Nature & Length of the Jail Sentence

[24]        Where, as here, the Crown proceeds by indictment, the maximum sentence for an offence under section 380 is 14 years.  For that reason, a conditional sentence is not available: Criminal Code, s. 742.1(d).  Justice Bernard referred to the significance of the maximum sentence for such offences in Smith @ paragraphs 55ff.  He imposed a sentence of 18 months’ imprisonment, and said:

This sentence takes into account your guilty plea, your sincere remorse, and the fact that your crime was driven by addictive behaviour rather than solely motivated by greed.

[25]        I am mindful that “… a sentence should be similar to sentences imposed on similar offenders for similar offences committed in similar circumstances …”: Criminal Code, section 718.2(b).

[26]        Ms.
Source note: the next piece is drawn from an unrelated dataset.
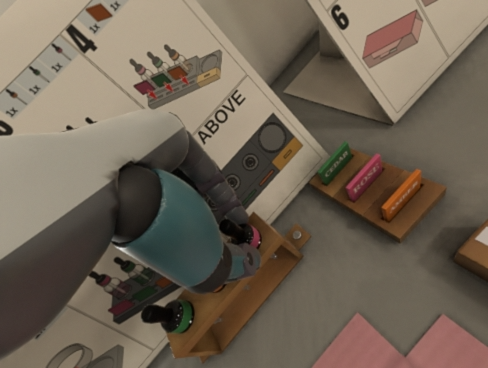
Narraway referred me to the decision of my colleague, His Honour Judge Chen, in R v. Judd 2012 BCPC 7; [2012] BCJ No. 69, in which he sentenced Ms. Judd for embezzling a little more than $200,000 from the Richmond Youth Soccer Association.  At paragraph 44, Judge Chen said:

I find the circumstances of the Accused's breach of trust in the case at bar to be more serious than frauds perpetrated by employees against their employers.  Those victims are business entities.  They might be expected to have systems in place to protect them against employee theft or fraud.  They would be more likely to be alive to the potential of such a risk.  In the case at bar, the organization suffering the loss was a volunteer organization, consisting largely of parents and well-meaning and public-spirited citizens.  Such organizations, I find, would be more vulnerable than a commercial business.  The degree of trust reposed in the Accused was, I find, higher than that which would exist between a commercial enterprise and its employees.
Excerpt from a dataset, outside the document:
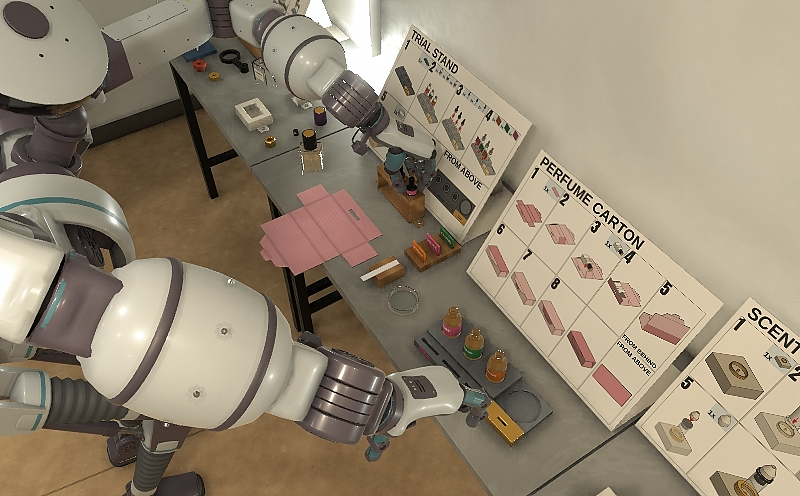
Judge Chen sentenced Ms. Judd to 2 years’ imprisonment.

[27]        Ms. Narraway also referred me to:

a.            R v. Dunkers 2014 BCSC 1316; [2014] BCJ No. 1953, in which Justice Gaul sentenced Ms. Dunkers to 5 years’ imprisonment for embezzling a little over $200,000 from a charitable society which employed her as its bookkeeper.
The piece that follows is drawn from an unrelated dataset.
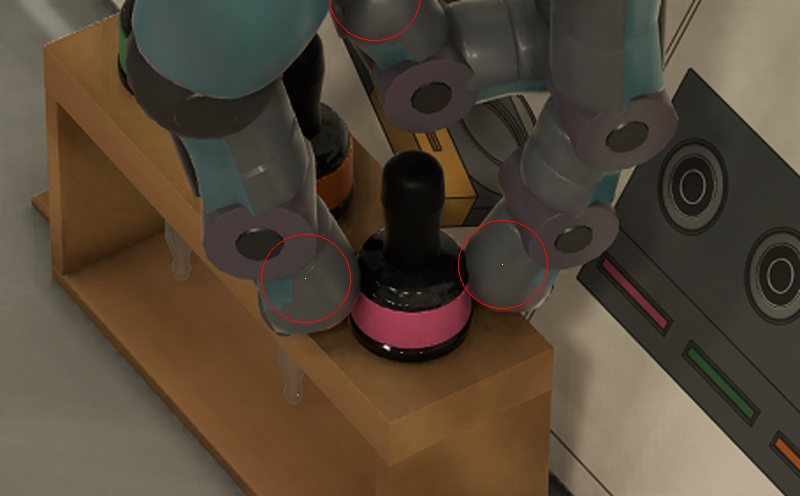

b.            R v. McKinnon 2005 ABQB 8; 2005 ABCA 8 (CanLII), [2005] AJ No. 12, in which the Court of Appeal set aside a conditional sentence for a bookkeeper with a lengthy record of offences of dishonesty and substituted a custodial sentence of one year for embezzling about $61,000 from a private-sector employer.

[28]        Having regard to the relatively small amount stolen by Ms. Steen, I think that a fit sentence in this case would be 4 months’ imprisonment.

Probation

[29]        Counsel agree that a period of probation is appropriate.  I impose a period of 2 years’ probation on the following conditions.  Ms. Steen must:

a.            keep the peace and be of good behaviour and attend court when required to do so by the court;

b.            report in person to a probation officer within 96 hours of her release from custody and report thereafter as and when directed by her probation officer;

c.            provide her probation officer with her residential address and not change that address without prior notice to her probation officer;

d.            not be found on the premises of any licensed casino;

e.            when applying for employment, provide a copy of these reasons for judgment to each prospective employer to whom she applies;

f.              not apply for or accept any volunteer position with any charitable or non-profit society unless she has first provided a copy of these reasons for judgment to the society;

g.            attend, participate in and successfully complete any counselling program to which she is referred by her probation officer.

Restitution

[30]        There will also be a restitution order in favour of the Society, pursuant to section 738 of the Criminal Code, in the amount of $17,059.56.